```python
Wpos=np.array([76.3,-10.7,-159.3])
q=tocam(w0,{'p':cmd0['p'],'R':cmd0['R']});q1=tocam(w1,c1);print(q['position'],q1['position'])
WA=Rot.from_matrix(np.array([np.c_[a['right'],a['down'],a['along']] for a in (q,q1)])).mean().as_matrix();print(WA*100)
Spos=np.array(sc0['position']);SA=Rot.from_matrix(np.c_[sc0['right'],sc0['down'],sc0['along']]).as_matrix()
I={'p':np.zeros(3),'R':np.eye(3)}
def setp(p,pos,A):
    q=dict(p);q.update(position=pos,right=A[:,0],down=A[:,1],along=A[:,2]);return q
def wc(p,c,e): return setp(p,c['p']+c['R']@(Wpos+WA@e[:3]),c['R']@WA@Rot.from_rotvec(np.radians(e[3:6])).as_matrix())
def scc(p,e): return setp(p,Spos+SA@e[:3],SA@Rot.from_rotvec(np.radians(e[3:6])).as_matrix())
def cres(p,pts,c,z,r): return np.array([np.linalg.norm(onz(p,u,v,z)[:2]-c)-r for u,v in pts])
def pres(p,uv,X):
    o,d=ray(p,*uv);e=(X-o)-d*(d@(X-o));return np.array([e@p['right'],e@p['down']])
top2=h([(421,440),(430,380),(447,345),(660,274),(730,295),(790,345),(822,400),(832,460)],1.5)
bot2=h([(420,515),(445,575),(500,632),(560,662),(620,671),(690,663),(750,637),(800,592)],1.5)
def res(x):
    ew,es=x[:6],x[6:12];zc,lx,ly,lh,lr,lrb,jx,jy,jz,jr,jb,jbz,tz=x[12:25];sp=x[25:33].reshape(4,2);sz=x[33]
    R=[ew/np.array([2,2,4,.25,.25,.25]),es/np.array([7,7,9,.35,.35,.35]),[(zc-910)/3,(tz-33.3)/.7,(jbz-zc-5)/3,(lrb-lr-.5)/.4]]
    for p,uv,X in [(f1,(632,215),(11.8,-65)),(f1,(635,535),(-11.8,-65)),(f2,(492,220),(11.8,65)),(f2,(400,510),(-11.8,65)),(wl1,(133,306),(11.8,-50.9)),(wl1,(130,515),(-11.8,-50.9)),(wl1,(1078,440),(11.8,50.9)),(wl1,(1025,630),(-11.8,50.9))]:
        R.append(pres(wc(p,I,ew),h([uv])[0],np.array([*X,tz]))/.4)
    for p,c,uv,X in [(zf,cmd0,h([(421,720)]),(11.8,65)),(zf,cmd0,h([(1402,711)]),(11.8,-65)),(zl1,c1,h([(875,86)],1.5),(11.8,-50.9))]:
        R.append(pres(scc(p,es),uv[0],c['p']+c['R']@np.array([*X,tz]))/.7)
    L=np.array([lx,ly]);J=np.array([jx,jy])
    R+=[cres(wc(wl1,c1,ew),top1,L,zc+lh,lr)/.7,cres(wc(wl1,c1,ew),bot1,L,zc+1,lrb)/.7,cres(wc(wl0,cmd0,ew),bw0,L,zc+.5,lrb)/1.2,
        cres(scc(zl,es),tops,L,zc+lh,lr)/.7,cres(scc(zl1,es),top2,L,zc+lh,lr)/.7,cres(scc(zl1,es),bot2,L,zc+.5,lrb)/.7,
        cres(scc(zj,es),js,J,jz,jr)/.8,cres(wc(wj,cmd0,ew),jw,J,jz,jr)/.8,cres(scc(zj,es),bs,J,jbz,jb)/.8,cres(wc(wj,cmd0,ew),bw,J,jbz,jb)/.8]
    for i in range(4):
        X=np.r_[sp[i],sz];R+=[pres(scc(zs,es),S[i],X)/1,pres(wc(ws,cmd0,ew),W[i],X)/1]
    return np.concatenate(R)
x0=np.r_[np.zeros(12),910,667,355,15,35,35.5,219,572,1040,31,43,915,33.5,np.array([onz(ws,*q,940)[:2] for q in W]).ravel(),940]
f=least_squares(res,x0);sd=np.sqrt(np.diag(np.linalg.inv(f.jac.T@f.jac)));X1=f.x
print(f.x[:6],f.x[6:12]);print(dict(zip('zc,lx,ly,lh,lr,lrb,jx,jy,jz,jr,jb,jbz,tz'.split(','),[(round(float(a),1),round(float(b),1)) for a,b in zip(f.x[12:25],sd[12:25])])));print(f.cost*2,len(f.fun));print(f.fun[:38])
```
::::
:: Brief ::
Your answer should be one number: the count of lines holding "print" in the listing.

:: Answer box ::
3